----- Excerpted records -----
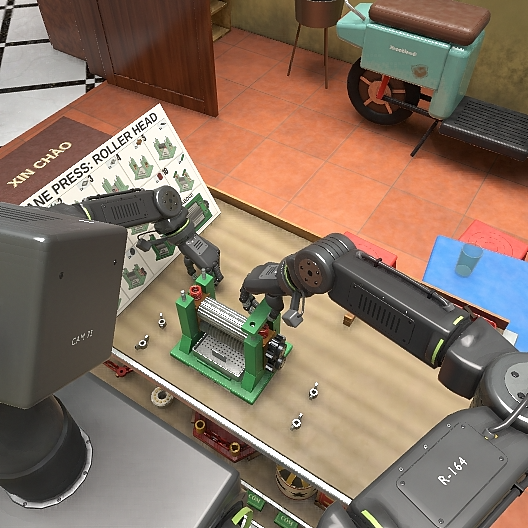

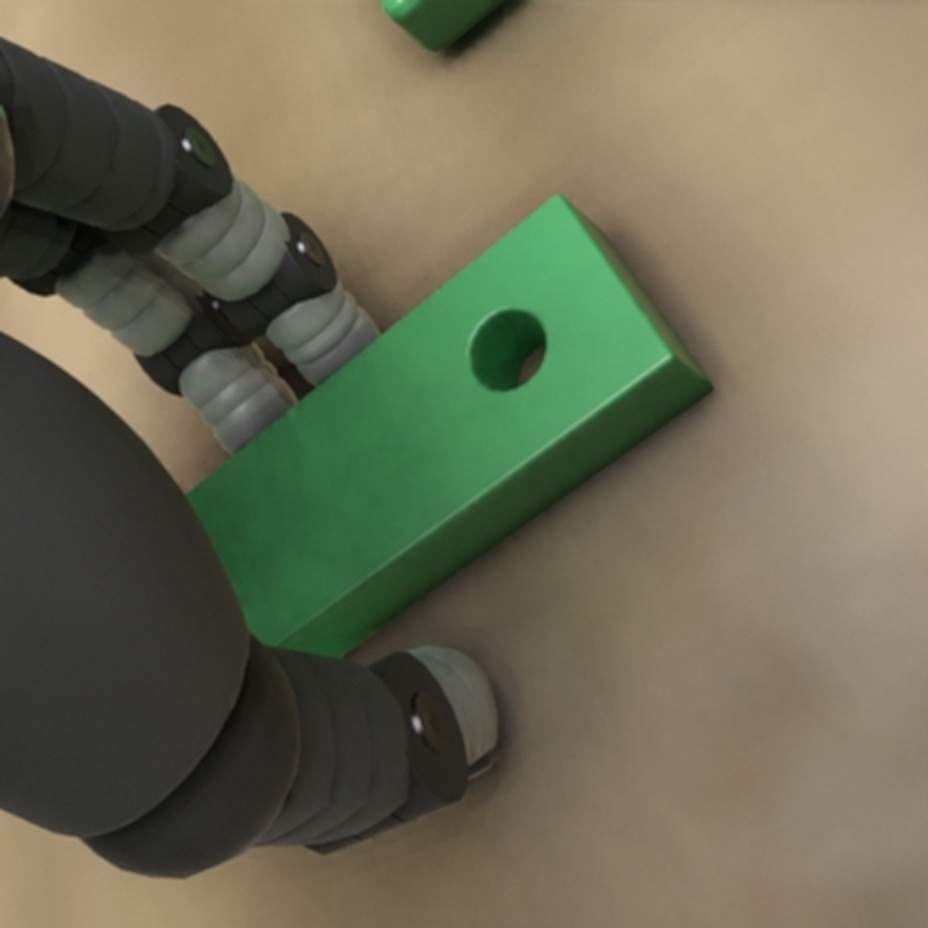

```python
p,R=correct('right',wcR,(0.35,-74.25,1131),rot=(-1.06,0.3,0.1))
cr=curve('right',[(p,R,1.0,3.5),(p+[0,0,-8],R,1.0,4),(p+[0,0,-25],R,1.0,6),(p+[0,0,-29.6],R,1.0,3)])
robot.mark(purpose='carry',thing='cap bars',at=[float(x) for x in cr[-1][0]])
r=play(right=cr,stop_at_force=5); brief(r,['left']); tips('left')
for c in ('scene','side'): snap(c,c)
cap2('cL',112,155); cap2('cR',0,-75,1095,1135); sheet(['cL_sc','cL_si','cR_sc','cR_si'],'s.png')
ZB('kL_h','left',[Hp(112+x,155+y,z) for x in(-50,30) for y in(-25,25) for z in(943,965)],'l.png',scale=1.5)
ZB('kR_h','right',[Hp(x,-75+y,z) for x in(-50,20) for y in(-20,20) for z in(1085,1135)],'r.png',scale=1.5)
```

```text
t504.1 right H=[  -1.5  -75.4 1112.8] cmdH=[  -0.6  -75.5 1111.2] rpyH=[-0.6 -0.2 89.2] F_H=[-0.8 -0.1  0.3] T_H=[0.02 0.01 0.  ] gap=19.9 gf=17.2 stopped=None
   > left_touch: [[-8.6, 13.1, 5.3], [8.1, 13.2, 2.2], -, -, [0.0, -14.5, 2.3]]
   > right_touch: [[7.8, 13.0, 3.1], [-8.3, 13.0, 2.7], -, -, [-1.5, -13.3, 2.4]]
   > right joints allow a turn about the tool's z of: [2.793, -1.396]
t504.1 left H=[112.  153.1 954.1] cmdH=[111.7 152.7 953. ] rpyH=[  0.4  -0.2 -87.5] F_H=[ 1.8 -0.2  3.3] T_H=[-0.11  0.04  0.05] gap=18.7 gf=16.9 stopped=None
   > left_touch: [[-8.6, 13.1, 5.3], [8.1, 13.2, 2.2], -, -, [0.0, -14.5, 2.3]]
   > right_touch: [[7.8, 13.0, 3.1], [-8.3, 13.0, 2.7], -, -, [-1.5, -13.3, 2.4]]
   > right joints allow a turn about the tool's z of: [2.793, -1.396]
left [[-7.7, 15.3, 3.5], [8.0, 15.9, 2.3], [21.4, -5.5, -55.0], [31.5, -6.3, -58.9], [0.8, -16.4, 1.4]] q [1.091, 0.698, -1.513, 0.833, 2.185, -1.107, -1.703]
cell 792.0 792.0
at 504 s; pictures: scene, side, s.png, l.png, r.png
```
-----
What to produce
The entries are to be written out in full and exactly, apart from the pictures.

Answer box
```python
p,R=correct('right',wcR,(0.35,-74.25,1131),rot=(-1.06,0.3,0.1))
cr=curve('right',[(p,R,1.0,3.5),(p+[0,0,-8],R,1.0,4),(p+[0,0,-25],R,1.0,6),(p+[0,0,-29.6],R,1.0,3)])
robot.mark(purpose='carry',thing='cap bars',at=[float(x) for x in cr[-1][0]])
r=play(right=cr,stop_at_force=5); brief(r,['left']); tips('left')
for c in ('scene','side'): snap(c,c)
cap2('cL',112,155); cap2('cR',0,-75,1095,1135); sheet(['cL_sc','cL_si','cR_sc','cR_si'],'s.png')
ZB('kL_h','left',[Hp(112+x,155+y,z) for x in(-50,30) for y in(-25,25) for z in(943,965)],'l.png',scale=1.5)
ZB('kR_h','right',[Hp(x,-75+y,z) for x in(-50,20) for y in(-20,20) for z in(1085,1135)],'r.png',scale=1.5)
```

```text
t504.1 right H=[  -1.5  -75.4 1112.8] cmdH=[  -0.6  -75.5 1111.2] rpyH=[-0.6 -0.2 89.2] F_H=[-0.8 -0.1  0.3] T_H=[0.02 0.01 0.  ] gap=19.9 gf=17.2 stopped=None
   > left_touch: [[-8.6, 13.1, 5.3], [8.1, 13.2, 2.2], -, -, [0.0, -14.5, 2.3]]
   > right_touch: [[7.8, 13.0, 3.1], [-8.3, 13.0, 2.7], -, -, [-1.5, -13.3, 2.4]]
   > right joints allow a turn about the tool's z of: [2.793, -1.396]
t504.1 left H=[112.  153.1 954.1] cmdH=[111.7 152.7 953. ] rpyH=[  0.4  -0.2 -87.5] F_H=[ 1.8 -0.2  3.3] T_H=[-0.11  0.04  0.05] gap=18.7 gf=16.9 stopped=None
   > left_touch: [[-8.6, 13.1, 5.3], [8.1, 13.2, 2.2], -, -, [0.0, -14.5, 2.3]]
   > right_touch: [[7.8, 13.0, 3.1], [-8.3, 13.0, 2.7], -, -, [-1.5, -13.3, 2.4]]
   > right joints allow a turn about the tool's z of: [2.793, -1.396]
left [[-7.7, 15.3, 3.5], [8.0, 15.9, 2.3], [21.4, -5.5, -55.0], [31.5, -6.3, -58.9], [0.8, -16.4, 1.4]] q [1.091, 0.698, -1.513, 0.833, 2.185, -1.107, -1.703]
cell 792.0 792.0
at 504 s; pictures: scene, side, s.png, l.png, r.png
```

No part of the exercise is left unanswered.